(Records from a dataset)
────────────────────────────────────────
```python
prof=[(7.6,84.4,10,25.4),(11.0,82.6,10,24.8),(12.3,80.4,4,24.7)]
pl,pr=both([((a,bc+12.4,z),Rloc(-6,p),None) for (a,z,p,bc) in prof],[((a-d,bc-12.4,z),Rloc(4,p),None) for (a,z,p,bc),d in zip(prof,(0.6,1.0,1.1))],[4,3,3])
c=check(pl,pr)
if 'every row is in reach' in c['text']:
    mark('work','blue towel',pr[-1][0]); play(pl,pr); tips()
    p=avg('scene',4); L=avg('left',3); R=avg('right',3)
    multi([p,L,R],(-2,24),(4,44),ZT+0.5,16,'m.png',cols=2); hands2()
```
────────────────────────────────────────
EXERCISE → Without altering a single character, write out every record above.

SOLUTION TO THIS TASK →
```python
prof=[(7.6,84.4,10,25.4),(11.0,82.6,10,24.8),(12.3,80.4,4,24.7)]
pl,pr=both([((a,bc+12.4,z),Rloc(-6,p),None) for (a,z,p,bc) in prof],[((a-d,bc-12.4,z),Rloc(4,p),None) for (a,z,p,bc),d in zip(prof,(0.6,1.0,1.1))],[4,3,3])
c=check(pl,pr)
if 'every row is in reach' in c['text']:
    mark('work','blue towel',pr[-1][0]); play(pl,pr); tips()
    p=avg('scene',4); L=avg('left',3); R=avg('right',3)
    multi([p,L,R],(-2,24),(4,44),ZT+0.5,16,'m.png',cols=2); hands2()
```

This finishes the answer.